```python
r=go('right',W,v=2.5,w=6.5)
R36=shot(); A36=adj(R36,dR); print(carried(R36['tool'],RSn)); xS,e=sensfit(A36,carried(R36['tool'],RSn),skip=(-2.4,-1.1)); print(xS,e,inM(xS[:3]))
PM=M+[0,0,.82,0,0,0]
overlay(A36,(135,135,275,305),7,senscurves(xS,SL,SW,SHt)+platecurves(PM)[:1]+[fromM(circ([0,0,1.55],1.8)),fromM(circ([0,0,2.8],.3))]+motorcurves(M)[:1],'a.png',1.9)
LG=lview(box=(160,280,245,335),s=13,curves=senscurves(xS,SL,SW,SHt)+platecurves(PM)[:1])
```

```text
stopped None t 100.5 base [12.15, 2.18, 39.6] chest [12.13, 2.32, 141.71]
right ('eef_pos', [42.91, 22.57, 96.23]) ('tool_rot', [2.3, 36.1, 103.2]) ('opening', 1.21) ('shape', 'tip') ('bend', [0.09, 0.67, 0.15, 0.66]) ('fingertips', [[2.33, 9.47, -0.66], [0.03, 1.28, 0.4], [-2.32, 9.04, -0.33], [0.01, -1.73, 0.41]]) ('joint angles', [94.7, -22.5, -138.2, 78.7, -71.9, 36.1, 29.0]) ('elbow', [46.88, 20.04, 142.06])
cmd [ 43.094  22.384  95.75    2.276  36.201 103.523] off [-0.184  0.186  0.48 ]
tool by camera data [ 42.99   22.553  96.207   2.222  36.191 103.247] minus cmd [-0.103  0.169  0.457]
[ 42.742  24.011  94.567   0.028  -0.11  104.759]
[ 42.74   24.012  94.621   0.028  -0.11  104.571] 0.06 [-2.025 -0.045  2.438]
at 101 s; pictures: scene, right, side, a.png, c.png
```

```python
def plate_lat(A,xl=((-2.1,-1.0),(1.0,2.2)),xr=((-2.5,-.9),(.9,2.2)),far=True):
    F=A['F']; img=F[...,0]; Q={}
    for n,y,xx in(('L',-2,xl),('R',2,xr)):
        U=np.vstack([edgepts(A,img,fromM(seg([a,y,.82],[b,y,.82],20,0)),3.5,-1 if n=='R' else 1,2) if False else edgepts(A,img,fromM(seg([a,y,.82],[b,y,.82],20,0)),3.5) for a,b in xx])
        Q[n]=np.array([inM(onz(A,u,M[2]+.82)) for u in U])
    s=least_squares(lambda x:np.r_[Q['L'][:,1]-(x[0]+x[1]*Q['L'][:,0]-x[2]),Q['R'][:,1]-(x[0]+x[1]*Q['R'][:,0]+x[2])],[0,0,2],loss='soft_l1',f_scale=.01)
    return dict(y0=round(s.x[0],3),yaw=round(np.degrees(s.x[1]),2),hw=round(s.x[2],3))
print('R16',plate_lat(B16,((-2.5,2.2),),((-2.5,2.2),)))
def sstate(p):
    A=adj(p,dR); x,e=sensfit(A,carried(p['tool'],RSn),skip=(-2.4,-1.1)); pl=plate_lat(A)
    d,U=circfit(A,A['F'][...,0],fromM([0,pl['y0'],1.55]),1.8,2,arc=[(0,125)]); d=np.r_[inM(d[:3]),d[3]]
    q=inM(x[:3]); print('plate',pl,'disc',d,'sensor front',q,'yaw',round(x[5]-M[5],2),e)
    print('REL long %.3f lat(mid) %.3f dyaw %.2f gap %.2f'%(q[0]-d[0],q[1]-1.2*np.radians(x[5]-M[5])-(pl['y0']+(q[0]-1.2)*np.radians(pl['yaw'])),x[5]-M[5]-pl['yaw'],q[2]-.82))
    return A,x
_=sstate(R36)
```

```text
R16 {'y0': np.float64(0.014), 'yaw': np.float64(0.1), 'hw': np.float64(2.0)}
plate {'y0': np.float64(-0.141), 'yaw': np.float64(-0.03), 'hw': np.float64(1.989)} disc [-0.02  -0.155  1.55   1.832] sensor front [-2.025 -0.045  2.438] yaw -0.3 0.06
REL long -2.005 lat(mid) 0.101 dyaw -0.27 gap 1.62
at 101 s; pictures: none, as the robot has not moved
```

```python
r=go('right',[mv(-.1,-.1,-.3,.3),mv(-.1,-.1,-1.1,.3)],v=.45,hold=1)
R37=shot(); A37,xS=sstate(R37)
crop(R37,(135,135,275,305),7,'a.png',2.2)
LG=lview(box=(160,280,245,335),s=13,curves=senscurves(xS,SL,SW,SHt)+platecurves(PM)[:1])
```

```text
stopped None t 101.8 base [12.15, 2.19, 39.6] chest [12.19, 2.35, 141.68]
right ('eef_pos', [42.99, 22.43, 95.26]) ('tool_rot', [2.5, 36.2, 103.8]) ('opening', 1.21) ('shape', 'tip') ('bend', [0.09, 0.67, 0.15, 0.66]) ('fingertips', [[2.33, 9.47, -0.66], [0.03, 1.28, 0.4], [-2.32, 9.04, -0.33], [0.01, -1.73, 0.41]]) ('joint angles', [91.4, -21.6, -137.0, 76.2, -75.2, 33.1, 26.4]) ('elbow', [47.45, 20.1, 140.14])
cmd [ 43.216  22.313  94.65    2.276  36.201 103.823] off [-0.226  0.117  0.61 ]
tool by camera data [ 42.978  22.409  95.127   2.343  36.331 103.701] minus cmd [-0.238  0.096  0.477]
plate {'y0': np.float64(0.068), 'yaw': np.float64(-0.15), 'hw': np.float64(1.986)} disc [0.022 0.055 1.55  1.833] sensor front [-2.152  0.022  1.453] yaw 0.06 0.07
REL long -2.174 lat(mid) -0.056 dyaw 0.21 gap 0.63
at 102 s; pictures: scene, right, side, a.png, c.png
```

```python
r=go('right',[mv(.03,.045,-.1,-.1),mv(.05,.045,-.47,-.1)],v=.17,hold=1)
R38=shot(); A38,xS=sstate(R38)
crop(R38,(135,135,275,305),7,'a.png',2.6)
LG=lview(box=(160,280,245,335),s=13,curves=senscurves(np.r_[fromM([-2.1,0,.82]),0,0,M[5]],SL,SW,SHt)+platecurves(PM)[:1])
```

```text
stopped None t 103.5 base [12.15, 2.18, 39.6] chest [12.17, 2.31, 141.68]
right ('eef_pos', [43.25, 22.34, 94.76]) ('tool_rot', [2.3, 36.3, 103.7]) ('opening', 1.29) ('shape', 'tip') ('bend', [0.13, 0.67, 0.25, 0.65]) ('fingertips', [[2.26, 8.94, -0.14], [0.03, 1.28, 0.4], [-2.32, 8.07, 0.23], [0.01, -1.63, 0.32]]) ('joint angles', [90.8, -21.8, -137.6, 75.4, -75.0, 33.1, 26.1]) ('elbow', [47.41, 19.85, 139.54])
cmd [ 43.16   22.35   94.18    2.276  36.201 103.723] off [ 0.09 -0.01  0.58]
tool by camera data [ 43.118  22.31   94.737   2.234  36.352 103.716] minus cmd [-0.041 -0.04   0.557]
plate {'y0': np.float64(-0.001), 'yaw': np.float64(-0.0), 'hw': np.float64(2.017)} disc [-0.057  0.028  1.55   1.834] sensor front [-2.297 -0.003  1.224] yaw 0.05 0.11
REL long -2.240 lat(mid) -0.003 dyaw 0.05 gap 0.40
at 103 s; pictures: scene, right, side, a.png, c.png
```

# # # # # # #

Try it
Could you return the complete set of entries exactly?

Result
```python
r=go('right',W,v=2.5,w=6.5)
R36=shot(); A36=adj(R36,dR); print(carried(R36['tool'],RSn)); xS,e=sensfit(A36,carried(R36['tool'],RSn),skip=(-2.4,-1.1)); print(xS,e,inM(xS[:3]))
PM=M+[0,0,.82,0,0,0]
overlay(A36,(135,135,275,305),7,senscurves(xS,SL,SW,SHt)+platecurves(PM)[:1]+[fromM(circ([0,0,1.55],1.8)),fromM(circ([0,0,2.8],.3))]+motorcurves(M)[:1],'a.png',1.9)
LG=lview(box=(160,280,245,335),s=13,curves=senscurves(xS,SL,SW,SHt)+platecurves(PM)[:1])
```

```text
stopped None t 100.5 base [12.15, 2.18, 39.6] chest [12.13, 2.32, 141.71]
right ('eef_pos', [42.91, 22.57, 96.23]) ('tool_rot', [2.3, 36.1, 103.2]) ('opening', 1.21) ('shape', 'tip') ('bend', [0.09, 0.67, 0.15, 0.66]) ('fingertips', [[2.33, 9.47, -0.66], [0.03, 1.28, 0.4], [-2.32, 9.04, -0.33], [0.01, -1.73, 0.41]]) ('joint angles', [94.7, -22.5, -138.2, 78.7, -71.9, 36.1, 29.0]) ('elbow', [46.88, 20.04, 142.06])
cmd [ 43.094  22.384  95.75    2.276  36.201 103.523] off [-0.184  0.186  0.48 ]
tool by camera data [ 42.99   22.553  96.207   2.222  36.191 103.247] minus cmd [-0.103  0.169  0.457]
[ 42.742  24.011  94.567   0.028  -0.11  104.759]
[ 42.74   24.012  94.621   0.028  -0.11  104.571] 0.06 [-2.025 -0.045  2.438]
at 101 s; pictures: scene, right, side, a.png, c.png
```

```python
def plate_lat(A,xl=((-2.1,-1.0),(1.0,2.2)),xr=((-2.5,-.9),(.9,2.2)),far=True):
    F=A['F']; img=F[...,0]; Q={}
    for n,y,xx in(('L',-2,xl),('R',2,xr)):
        U=np.vstack([edgepts(A,img,fromM(seg([a,y,.82],[b,y,.82],20,0)),3.5,-1 if n=='R' else 1,2) if False else edgepts(A,img,fromM(seg([a,y,.82],[b,y,.82],20,0)),3.5) for a,b in xx])
        Q[n]=np.array([inM(onz(A,u,M[2]+.82)) for u in U])
    s=least_squares(lambda x:np.r_[Q['L'][:,1]-(x[0]+x[1]*Q['L'][:,0]-x[2]),Q['R'][:,1]-(x[0]+x[1]*Q['R'][:,0]+x[2])],[0,0,2],loss='soft_l1',f_scale=.01)
    return dict(y0=round(s.x[0],3),yaw=round(np.degrees(s.x[1]),2),hw=round(s.x[2],3))
print('R16',plate_lat(B16,((-2.5,2.2),),((-2.5,2.2),)))
def sstate(p):
    A=adj(p,dR); x,e=sensfit(A,carried(p['tool'],RSn),skip=(-2.4,-1.1)); pl=plate_lat(A)
    d,U=circfit(A,A['F'][...,0],fromM([0,pl['y0'],1.55]),1.8,2,arc=[(0,125)]); d=np.r_[inM(d[:3]),d[3]]
    q=inM(x[:3]); print('plate',pl,'disc',d,'sensor front',q,'yaw',round(x[5]-M[5],2),e)
    print('REL long %.3f lat(mid) %.3f dyaw %.2f gap %.2f'%(q[0]-d[0],q[1]-1.2*np.radians(x[5]-M[5])-(pl['y0']+(q[0]-1.2)*np.radians(pl['yaw'])),x[5]-M[5]-pl['yaw'],q[2]-.82))
    return A,x
_=sstate(R36)
```

```text
R16 {'y0': np.float64(0.014), 'yaw': np.float64(0.1), 'hw': np.float64(2.0)}
plate {'y0': np.float64(-0.141), 'yaw': np.float64(-0.03), 'hw': np.float64(1.989)} disc [-0.02  -0.155  1.55   1.832] sensor front [-2.025 -0.045  2.438] yaw -0.3 0.06
REL long -2.005 lat(mid) 0.101 dyaw -0.27 gap 1.62
at 101 s; pictures: none, as the robot has not moved
```

```python
r=go('right',[mv(-.1,-.1,-.3,.3),mv(-.1,-.1,-1.1,.3)],v=.45,hold=1)
R37=shot(); A37,xS=sstate(R37)
crop(R37,(135,135,275,305),7,'a.png',2.2)
LG=lview(box=(160,280,245,335),s=13,curves=senscurves(xS,SL,SW,SHt)+platecurves(PM)[:1])
```

```text
stopped None t 101.8 base [12.15, 2.19, 39.6] chest [12.19, 2.35, 141.68]
right ('eef_pos', [42.99, 22.43, 95.26]) ('tool_rot', [2.5, 36.2, 103.8]) ('opening', 1.21) ('shape', 'tip') ('bend', [0.09, 0.67, 0.15, 0.66]) ('fingertips', [[2.33, 9.47, -0.66], [0.03, 1.28, 0.4], [-2.32, 9.04, -0.33], [0.01, -1.73, 0.41]]) ('joint angles', [91.4, -21.6, -137.0, 76.2, -75.2, 33.1, 26.4]) ('elbow', [47.45, 20.1, 140.14])
cmd [ 43.216  22.313  94.65    2.276  36.201 103.823] off [-0.226  0.117  0.61 ]
tool by camera data [ 42.978  22.409  95.127   2.343  36.331 103.701] minus cmd [-0.238  0.096  0.477]
plate {'y0': np.float64(0.068), 'yaw': np.float64(-0.15), 'hw': np.float64(1.986)} disc [0.022 0.055 1.55  1.833] sensor front [-2.152  0.022  1.453] yaw 0.06 0.07
REL long -2.174 lat(mid) -0.056 dyaw 0.21 gap 0.63
at 102 s; pictures: scene, right, side, a.png, c.png
```

```python
r=go('right',[mv(.03,.045,-.1,-.1),mv(.05,.045,-.47,-.1)],v=.17,hold=1)
R38=shot(); A38,xS=sstate(R38)
crop(R38,(135,135,275,305),7,'a.png',2.6)
LG=lview(box=(160,280,245,335),s=13,curves=senscurves(np.r_[fromM([-2.1,0,.82]),0,0,M[5]],SL,SW,SHt)+platecurves(PM)[:1])
```

```text
stopped None t 103.5 base [12.15, 2.18, 39.6] chest [12.17, 2.31, 141.68]
right ('eef_pos', [43.25, 22.34, 94.76]) ('tool_rot', [2.3, 36.3, 103.7]) ('opening', 1.29) ('shape', 'tip') ('bend', [0.13, 0.67, 0.25, 0.65]) ('fingertips', [[2.26, 8.94, -0.14], [0.03, 1.28, 0.4], [-2.32, 8.07, 0.23], [0.01, -1.63, 0.32]]) ('joint angles', [90.8, -21.8, -137.6, 75.4, -75.0, 33.1, 26.1]) ('elbow', [47.41, 19.85, 139.54])
cmd [ 43.16   22.35   94.18    2.276  36.201 103.723] off [ 0.09 -0.01  0.58]
tool by camera data [ 43.118  22.31   94.737   2.234  36.352 103.716] minus cmd [-0.041 -0.04   0.557]
plate {'y0': np.float64(-0.001), 'yaw': np.float64(-0.0), 'hw': np.float64(2.017)} disc [-0.057  0.028  1.55   1.834] sensor front [-2.297 -0.003  1.224] yaw 0.05 0.11
REL long -2.240 lat(mid) -0.003 dyaw 0.05 gap 0.40
at 103 s; pictures: scene, right, side, a.png, c.png
```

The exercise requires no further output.